玄火真人感覺自己正在成為“神”。
不,是超越“神”的存在。
他飄在“丹鼎道”那座爛山頂上。
這山,全是修士白骨堆的,層層疊疊,骨頭茬子森森發亮。
腳下,是血海一片,腥甜得讓人發吐,那是無數爛掉的魂魄扭成的漿。
海正中,他那大爐子,早被邪氣扭得不像樣,像張沒底的餓鬼嘴,呼哧呼哧吞著四面八方涌來的“肉”。
那些“肉”,曾是天上仙人。
現在,不過是他煉“人元大丹”的臟料。
十年。
整十年。
自從那天,他得了那份“天道”給的禮后,他的世界全變了。
他不用再吭哧吭哧吸那些亂七八糟的靈氣,多慢。
他只管“吃”。
吞掉那些不如他的修士魂魄,就能把他們一輩子的修為,輕松扒下來,安到自己身上。
他也不用再費勁去啃那些難懂的丹方。
他腦子里,總會突然冒出各種歪七扭八,臟得要命的“老丹方”,像有鬼在他耳邊小聲說著。
比如,怎么用九十九個筑基期修士的心頭血,在爐里熬成一顆能讓凡人“永葆青春”的“駐顏丹”。
那丹藥聞起來香,實則透著血腥,聞者犯惡。
又比如,怎么用一千個煉氣期修士的脊骨,抽出來,打碎了,鑄成一把削鐵如泥的“白骨魔劍”。
劍身白得嚇人,還掛著血絲。
他的力氣,靠著無數魂魄硬堆,早沖過了金丹的坎兒,到了一個連他自己都發抖的鬼境界——元嬰中期!
那股力氣在他體內亂沖,像要撕裂他。
他成了這地方幾千年來頭一個,也是唯一一個,被凡人怕,被仙人恨的“元嬰真君”。
他成了新“天”,一個吃肉喝血的魔君。
但他不滿足。
他發現,吞的魂魄越多,“肉”的“品相”就得越高。
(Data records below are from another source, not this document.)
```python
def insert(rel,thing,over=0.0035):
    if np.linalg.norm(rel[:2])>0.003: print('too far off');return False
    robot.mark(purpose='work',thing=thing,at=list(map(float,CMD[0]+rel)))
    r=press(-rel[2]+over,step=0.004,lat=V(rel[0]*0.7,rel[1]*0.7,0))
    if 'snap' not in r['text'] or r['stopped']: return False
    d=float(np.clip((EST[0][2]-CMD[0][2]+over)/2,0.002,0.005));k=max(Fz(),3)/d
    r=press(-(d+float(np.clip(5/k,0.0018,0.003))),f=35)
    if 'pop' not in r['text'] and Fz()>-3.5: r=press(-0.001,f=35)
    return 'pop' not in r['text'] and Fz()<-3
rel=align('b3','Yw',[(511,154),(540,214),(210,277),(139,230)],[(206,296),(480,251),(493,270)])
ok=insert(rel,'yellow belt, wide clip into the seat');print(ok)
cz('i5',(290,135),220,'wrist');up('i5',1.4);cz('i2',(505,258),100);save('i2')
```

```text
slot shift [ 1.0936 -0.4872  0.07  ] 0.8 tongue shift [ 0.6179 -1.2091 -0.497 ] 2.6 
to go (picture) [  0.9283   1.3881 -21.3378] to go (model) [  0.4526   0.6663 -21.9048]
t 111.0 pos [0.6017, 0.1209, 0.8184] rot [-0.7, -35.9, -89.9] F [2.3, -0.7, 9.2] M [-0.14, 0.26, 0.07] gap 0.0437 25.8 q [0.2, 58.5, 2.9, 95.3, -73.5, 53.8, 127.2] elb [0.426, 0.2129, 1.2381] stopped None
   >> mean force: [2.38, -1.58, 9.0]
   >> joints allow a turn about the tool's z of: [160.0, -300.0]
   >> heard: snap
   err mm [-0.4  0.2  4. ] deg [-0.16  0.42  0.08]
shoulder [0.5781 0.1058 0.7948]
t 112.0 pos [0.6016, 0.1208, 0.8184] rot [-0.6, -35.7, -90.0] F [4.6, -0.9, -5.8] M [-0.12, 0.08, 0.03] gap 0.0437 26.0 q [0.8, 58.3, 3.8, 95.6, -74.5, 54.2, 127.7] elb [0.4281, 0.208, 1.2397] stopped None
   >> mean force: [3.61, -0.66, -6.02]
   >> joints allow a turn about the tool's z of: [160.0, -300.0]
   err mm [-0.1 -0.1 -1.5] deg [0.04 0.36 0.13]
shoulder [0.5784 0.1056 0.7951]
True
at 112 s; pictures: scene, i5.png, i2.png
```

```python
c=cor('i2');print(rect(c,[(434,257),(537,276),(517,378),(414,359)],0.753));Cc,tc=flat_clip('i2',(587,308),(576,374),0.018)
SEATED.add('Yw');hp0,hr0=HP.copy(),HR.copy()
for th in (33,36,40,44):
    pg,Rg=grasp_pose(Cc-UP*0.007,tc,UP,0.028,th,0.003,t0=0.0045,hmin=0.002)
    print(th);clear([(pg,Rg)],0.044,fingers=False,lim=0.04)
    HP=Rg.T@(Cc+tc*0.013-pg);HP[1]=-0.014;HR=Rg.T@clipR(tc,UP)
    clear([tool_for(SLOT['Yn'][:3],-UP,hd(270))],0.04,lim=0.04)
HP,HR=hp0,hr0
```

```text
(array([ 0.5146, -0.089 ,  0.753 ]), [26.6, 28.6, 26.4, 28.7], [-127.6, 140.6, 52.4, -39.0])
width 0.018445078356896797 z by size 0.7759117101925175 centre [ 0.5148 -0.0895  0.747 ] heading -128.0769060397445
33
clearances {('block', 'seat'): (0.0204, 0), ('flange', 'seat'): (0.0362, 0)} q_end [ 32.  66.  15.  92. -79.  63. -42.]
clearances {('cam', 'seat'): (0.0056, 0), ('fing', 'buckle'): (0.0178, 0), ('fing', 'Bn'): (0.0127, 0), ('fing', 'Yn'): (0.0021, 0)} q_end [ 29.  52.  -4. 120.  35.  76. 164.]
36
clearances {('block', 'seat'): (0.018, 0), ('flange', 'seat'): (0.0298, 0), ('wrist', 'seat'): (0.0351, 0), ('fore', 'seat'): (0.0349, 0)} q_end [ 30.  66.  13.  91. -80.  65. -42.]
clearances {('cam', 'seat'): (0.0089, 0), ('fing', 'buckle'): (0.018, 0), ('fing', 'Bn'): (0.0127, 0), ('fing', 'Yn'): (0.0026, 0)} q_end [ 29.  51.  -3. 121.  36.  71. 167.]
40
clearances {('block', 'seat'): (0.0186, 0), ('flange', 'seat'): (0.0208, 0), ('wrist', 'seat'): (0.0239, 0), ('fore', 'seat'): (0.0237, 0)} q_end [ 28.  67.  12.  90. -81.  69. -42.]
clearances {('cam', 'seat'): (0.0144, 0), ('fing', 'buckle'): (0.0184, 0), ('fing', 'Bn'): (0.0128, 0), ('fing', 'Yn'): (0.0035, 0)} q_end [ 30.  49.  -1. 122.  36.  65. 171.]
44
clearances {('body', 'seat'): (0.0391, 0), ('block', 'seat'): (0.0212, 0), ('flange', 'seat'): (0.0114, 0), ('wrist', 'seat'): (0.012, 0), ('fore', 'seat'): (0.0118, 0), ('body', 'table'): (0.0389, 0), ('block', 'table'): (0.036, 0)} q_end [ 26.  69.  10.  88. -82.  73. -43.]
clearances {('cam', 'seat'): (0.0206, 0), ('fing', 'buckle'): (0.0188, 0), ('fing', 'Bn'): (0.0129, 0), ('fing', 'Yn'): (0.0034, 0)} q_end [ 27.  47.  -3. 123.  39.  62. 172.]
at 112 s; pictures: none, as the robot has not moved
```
像個永遠填不滿的黑窟窿。
凡人的魂魄,嚼著跟蠟一樣,一點力氣都給不出來。
就連那些煉氣、筑基的小修士,也只能勉強讓他不倒退,不掉修為。
他要更猛的“肉”。
他要“金丹”。
那些曾和他一樣亮眼的家伙。
他眼珠子一轉,盯上了那些曾和他平起平坐,如今卻在他面前抖成篩子的“老伙計”。他的眼神,亮得像餓狼。
飛升之路-演化時間:第二十年
東勝神洲-萬仙盟-臨時戰堡
萬仙盟盟主天劍上人,覺得自己的劍心,快碎了。
他面前那份戰報,是前線弟子用命換的,血淋淋的。
他那張平常像石頭一樣的臉,這會兒繃得死緊,下面藏著一種說不出的怕。
“玄火老魔三天前把‘百花谷’給平了!”
一個長老哭著喊,聲音都劈了。他身子晃得厲害,像根快折的柴。
“谷主‘花想容’……金丹初期,連同她三千弟子,一個都沒跑掉!全……死了!”
他手攥得死緊,指節發白。
“她們……她們全被那個魔頭,活活煉成了……‘駐顏丹’!”這話像把冰冷的刀,扎在每個人心頭。
“什么?!”
議事廳里亂成一鍋粥,罵聲、哭聲、吼聲混成一片。
“這是他這個月,第三個被他屠的門派了!血債如山!”
“再這么下去,咱們都要變成他爐子里的渣滓!魂飛魄散!”
“盟主!下令吧!跟他拼了!死也要啃他一塊肉下來!”
天劍上人一不發,像尊石頭雕像。
他比誰都想跟那個魔頭拼個你死我活。
但他知道,沒戲。
他們一點勝算都沒有。那不過是送死。
那個玄火老魔,不再是他們認識的玄火。
他變了,變成個更狠、更怪的東西。
他更強,也更“鬼”。
不是凡人的小聰明,是帶著邪氣的狡詐。
他總能提前知道他們的埋伏和計策,像能看到明天一樣,把他們玩弄于股掌。
他總能用他們看不懂的、歪七扭八的“道法”,輕輕松松破掉他們那些引以為傲的大陣。
那些曾是銅墻鐵壁的玩意兒,在他面前脆得跟紙一樣。
整個萬仙盟被絕望壓得死氣沉沉,連呼吸都重了。就在這時,一個沒想到的“朋友”找上門來。
那是一個穿著黑鐵甲,戴著鐵面具的凡人。
他的出現,像黑夜里突然冒出的血色。
是林默。
“我能幫你們,宰了玄火。”
林默聲音不帶一絲感情,直白得像把鋒利的鏈鋸斧,割開空氣,帶著不容反駁的狠勁。